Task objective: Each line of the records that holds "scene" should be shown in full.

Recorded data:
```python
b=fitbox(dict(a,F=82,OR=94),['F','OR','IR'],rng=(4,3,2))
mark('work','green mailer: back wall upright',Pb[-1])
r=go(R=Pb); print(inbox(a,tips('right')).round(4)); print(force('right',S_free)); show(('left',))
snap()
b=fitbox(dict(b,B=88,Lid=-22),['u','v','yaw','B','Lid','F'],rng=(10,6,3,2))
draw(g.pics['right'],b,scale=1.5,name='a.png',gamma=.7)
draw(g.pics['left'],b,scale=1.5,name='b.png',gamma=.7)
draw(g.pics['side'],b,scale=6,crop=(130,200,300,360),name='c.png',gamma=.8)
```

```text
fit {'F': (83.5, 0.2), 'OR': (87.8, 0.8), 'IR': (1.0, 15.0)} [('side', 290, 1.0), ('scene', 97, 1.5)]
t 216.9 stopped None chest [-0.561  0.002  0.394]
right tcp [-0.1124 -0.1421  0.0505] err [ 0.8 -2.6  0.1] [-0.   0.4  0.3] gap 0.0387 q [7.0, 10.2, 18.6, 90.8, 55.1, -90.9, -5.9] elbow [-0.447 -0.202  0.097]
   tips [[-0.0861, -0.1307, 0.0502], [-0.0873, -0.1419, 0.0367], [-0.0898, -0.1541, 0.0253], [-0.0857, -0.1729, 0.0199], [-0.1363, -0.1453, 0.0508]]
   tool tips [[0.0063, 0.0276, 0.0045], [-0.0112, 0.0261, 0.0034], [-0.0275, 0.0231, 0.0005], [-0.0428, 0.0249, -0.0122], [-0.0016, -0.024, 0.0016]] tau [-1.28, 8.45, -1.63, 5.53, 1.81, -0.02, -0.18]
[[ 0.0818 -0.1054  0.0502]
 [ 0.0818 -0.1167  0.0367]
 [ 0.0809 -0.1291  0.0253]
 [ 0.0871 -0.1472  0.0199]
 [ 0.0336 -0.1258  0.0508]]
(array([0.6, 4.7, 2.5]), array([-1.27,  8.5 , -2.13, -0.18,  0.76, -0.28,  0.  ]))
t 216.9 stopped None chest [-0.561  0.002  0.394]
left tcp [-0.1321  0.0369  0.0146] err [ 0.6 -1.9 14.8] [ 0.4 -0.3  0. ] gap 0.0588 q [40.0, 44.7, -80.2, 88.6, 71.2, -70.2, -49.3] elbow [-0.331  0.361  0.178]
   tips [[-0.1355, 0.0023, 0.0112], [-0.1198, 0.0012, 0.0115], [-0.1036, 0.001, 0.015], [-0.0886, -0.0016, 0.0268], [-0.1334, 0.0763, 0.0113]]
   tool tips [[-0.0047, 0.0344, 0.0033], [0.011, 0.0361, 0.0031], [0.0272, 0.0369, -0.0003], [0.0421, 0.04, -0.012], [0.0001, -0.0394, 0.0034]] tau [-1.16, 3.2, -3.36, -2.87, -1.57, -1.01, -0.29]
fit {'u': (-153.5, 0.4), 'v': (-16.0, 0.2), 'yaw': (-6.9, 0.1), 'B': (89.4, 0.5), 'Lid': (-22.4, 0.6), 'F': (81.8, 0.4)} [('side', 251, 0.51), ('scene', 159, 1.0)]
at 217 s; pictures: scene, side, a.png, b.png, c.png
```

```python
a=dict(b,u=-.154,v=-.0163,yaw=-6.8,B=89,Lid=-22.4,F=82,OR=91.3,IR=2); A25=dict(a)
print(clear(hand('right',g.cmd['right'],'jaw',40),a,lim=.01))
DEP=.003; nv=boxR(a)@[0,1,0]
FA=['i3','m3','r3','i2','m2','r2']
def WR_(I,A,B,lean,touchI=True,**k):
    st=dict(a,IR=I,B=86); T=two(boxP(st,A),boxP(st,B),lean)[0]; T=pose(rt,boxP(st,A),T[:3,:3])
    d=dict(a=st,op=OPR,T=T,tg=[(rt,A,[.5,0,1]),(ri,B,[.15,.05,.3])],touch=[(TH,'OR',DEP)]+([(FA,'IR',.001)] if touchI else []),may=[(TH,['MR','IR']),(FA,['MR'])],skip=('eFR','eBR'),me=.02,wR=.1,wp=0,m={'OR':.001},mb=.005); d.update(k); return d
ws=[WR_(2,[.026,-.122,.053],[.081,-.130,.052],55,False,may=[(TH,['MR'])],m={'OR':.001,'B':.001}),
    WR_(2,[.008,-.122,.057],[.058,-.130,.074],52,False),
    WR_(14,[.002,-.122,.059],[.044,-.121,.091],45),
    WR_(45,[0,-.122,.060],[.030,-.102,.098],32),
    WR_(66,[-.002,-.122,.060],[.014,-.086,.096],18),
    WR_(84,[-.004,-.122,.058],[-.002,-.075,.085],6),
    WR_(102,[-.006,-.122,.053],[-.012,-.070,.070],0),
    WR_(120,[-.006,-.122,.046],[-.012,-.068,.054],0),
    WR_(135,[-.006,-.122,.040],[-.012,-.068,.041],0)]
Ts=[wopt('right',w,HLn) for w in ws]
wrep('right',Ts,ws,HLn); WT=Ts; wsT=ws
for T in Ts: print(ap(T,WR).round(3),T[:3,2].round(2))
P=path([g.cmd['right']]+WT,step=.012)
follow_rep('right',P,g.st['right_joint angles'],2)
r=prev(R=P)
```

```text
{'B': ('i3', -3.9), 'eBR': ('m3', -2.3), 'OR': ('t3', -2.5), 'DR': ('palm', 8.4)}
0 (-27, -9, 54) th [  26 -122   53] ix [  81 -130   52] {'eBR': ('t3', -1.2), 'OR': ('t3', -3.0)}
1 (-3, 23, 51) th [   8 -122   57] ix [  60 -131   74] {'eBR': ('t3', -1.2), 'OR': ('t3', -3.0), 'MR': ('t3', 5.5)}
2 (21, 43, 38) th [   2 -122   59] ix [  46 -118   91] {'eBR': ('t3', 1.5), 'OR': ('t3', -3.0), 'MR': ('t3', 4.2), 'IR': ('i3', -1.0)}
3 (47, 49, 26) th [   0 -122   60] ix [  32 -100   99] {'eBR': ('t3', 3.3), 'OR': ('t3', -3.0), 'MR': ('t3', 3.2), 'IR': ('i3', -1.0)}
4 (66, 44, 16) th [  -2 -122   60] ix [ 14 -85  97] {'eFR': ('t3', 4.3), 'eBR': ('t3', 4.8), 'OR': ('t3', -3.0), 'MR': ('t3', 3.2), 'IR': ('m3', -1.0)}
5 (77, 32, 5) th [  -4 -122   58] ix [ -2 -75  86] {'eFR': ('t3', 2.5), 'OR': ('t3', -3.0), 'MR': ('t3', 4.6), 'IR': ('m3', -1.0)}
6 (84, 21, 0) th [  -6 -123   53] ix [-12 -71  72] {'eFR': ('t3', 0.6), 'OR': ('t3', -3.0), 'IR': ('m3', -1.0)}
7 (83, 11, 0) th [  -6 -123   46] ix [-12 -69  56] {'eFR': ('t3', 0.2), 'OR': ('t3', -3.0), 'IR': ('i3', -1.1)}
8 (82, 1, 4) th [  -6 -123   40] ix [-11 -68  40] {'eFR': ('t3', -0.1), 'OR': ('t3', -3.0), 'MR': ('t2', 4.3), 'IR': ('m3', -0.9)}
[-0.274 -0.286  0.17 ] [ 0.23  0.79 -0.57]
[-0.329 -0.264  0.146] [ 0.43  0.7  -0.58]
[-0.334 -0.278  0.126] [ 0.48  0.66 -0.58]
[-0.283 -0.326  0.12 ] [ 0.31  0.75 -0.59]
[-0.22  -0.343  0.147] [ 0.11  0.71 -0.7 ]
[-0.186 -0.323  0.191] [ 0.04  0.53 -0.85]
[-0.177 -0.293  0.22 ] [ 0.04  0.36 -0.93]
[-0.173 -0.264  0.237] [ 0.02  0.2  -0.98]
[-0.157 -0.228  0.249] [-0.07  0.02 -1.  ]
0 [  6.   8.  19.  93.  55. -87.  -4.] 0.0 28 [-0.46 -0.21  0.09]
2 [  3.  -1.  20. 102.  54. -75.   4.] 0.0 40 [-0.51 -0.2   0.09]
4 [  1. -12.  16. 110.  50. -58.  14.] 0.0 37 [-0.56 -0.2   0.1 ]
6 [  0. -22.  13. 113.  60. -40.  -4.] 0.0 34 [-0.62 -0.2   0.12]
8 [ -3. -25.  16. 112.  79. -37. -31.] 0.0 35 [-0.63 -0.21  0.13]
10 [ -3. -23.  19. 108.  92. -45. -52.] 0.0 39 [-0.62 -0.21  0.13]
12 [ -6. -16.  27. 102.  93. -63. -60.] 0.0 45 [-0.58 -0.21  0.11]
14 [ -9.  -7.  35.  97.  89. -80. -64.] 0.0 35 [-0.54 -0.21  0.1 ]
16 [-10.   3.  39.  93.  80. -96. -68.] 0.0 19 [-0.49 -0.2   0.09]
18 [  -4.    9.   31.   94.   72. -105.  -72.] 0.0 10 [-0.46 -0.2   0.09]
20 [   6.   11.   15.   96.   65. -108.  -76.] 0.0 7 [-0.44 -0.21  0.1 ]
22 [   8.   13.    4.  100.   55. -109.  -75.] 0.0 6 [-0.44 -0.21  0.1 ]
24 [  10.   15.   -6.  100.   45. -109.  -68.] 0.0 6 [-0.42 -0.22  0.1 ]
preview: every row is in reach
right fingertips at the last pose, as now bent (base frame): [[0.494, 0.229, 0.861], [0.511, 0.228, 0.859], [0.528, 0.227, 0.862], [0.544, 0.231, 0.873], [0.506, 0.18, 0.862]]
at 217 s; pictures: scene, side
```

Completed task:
fit {'F': (83.5, 0.2), 'OR': (87.8, 0.8), 'IR': (1.0, 15.0)} [('side', 290, 1.0), ('scene', 97, 1.5)]
fit {'u': (-153.5, 0.4), 'v': (-16.0, 0.2), 'yaw': (-6.9, 0.1), 'B': (89.4, 0.5), 'Lid': (-22.4, 0.6), 'F': (81.8, 0.4)} [('side', 251, 0.51), ('scene', 159, 1.0)]
at 217 s; pictures: scene, side, a.png, b.png, c.png
at 217 s; pictures: scene, side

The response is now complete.